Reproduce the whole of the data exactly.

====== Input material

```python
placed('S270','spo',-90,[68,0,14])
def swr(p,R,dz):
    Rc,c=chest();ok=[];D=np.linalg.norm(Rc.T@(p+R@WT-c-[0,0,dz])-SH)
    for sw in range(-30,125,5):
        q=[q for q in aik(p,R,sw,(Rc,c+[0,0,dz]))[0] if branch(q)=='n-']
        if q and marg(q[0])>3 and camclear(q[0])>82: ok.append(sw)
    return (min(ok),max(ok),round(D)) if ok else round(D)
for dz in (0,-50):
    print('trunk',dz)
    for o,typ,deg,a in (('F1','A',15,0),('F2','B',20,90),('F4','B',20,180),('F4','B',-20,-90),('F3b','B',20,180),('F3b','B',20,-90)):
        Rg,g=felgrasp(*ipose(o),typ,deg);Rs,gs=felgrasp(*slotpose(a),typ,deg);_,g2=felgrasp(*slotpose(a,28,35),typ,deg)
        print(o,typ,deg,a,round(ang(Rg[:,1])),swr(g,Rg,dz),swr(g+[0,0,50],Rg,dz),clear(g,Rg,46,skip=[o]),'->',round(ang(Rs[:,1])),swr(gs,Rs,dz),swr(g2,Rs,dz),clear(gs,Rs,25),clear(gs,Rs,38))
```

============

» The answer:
```python
placed('S270','spo',-90,[68,0,14])
def swr(p,R,dz):
    Rc,c=chest();ok=[];D=np.linalg.norm(Rc.T@(p+R@WT-c-[0,0,dz])-SH)
    for sw in range(-30,125,5):
        q=[q for q in aik(p,R,sw,(Rc,c+[0,0,dz]))[0] if branch(q)=='n-']
        if q and marg(q[0])>3 and camclear(q[0])>82: ok.append(sw)
    return (min(ok),max(ok),round(D)) if ok else round(D)
for dz in (0,-50):
    print('trunk',dz)
    for o,typ,deg,a in (('F1','A',15,0),('F2','B',20,90),('F4','B',20,180),('F4','B',-20,-90),('F3b','B',20,180),('F3b','B',20,-90)):
        Rg,g=felgrasp(*ipose(o),typ,deg);Rs,gs=felgrasp(*slotpose(a),typ,deg);_,g2=felgrasp(*slotpose(a,28,35),typ,deg)
        print(o,typ,deg,a,round(ang(Rg[:,1])),swr(g,Rg,dz),swr(g+[0,0,50],Rg,dz),clear(g,Rg,46,skip=[o]),'->',round(ang(Rs[:,1])),swr(gs,Rs,dz),swr(g2,Rs,dz),clear(gs,Rs,25),clear(gs,Rs,38))
```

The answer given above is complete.